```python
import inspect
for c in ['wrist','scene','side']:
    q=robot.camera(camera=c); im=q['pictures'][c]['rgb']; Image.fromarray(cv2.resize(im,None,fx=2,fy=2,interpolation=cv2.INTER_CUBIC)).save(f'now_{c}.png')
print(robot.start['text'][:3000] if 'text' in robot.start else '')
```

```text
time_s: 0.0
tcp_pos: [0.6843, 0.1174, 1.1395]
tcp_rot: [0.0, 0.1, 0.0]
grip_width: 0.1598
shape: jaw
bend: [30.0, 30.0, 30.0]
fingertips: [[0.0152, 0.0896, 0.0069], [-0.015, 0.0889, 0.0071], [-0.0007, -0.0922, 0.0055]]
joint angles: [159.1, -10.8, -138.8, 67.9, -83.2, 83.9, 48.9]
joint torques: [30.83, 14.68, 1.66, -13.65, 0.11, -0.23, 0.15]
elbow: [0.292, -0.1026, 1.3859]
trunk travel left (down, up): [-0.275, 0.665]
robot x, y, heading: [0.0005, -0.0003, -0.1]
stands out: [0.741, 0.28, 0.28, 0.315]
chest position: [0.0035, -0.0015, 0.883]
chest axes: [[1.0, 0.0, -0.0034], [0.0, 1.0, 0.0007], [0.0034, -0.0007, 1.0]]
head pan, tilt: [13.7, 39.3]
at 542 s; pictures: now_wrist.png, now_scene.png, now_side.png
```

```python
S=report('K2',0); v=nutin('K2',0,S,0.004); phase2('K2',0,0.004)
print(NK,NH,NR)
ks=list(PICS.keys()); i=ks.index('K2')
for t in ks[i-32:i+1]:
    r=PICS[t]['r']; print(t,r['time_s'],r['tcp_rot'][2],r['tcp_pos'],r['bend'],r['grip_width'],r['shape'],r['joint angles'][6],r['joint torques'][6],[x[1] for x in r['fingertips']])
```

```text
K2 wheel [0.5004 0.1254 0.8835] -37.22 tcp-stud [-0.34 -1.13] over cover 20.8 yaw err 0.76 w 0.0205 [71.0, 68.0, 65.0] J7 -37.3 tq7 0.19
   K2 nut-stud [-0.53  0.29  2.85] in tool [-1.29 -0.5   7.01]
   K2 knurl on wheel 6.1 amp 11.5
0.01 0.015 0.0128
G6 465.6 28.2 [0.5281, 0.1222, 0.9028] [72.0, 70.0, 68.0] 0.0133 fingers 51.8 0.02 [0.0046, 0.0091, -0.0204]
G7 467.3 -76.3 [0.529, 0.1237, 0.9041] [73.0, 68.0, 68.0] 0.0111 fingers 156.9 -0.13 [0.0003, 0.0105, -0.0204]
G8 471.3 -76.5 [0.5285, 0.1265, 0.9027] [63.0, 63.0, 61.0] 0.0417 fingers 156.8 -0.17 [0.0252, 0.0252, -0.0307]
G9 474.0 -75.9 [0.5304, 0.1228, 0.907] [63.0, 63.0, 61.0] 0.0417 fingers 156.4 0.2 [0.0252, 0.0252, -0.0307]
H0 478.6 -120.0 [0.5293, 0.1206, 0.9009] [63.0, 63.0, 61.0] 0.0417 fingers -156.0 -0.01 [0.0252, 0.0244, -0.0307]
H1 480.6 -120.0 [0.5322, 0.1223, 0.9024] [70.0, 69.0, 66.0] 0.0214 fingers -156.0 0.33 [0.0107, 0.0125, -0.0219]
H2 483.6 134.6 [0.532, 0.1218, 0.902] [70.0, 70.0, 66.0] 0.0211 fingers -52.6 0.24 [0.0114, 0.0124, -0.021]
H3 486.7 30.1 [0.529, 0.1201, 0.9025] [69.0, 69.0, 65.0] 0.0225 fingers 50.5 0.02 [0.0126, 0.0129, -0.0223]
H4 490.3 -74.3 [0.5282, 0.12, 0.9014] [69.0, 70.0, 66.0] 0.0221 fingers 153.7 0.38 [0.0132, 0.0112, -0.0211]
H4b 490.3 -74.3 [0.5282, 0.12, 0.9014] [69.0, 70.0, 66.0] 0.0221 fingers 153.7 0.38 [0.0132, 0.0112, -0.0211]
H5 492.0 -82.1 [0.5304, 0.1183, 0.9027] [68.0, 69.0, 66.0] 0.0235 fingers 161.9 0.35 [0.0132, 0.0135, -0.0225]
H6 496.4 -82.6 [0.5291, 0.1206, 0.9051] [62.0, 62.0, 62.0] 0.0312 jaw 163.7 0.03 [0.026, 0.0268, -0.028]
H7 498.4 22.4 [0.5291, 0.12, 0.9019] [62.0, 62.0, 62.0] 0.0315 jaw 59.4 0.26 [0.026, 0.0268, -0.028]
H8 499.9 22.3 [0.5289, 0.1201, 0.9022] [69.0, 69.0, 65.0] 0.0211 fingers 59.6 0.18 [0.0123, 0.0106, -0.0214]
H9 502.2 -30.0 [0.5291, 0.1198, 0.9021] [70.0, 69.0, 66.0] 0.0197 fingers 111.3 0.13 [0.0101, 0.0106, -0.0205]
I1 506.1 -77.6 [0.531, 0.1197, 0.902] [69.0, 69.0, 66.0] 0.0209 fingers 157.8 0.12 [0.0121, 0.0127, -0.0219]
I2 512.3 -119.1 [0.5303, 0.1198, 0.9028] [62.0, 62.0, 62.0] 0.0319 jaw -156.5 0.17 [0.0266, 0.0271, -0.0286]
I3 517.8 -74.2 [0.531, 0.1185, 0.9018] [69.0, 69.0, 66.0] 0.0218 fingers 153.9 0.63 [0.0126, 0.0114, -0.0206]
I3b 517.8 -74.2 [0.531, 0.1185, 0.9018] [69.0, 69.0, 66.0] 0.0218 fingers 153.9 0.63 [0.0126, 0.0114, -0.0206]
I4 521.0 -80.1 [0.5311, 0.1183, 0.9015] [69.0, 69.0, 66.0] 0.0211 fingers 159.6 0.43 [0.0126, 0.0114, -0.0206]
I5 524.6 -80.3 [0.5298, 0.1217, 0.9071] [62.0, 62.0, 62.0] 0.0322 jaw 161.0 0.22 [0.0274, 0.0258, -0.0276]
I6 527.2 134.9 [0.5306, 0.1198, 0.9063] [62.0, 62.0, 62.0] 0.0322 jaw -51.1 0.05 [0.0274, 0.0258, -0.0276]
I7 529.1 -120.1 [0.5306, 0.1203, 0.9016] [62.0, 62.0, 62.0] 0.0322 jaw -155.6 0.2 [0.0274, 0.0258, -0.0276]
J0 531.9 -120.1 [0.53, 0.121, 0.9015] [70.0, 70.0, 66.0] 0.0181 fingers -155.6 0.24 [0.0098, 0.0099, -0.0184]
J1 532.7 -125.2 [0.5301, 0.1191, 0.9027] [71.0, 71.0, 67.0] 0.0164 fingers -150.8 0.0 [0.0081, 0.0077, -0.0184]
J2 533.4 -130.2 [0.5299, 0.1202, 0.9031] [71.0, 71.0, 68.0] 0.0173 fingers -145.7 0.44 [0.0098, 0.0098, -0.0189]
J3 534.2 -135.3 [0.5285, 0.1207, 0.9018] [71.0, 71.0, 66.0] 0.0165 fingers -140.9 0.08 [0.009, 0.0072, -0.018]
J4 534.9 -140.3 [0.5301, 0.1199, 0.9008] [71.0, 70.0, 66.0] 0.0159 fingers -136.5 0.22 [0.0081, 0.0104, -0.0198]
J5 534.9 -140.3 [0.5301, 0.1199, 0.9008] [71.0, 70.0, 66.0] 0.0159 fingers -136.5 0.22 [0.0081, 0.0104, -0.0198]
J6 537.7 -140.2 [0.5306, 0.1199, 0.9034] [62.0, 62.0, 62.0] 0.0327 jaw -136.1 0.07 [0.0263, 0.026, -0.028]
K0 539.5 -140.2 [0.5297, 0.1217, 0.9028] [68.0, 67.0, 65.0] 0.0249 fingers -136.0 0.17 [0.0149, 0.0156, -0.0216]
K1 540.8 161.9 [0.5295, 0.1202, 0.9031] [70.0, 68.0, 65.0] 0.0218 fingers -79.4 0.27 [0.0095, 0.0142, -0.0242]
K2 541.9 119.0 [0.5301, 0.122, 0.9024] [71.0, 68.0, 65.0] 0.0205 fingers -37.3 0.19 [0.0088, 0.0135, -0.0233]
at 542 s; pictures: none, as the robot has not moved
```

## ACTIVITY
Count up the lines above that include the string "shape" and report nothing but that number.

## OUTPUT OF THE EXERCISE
2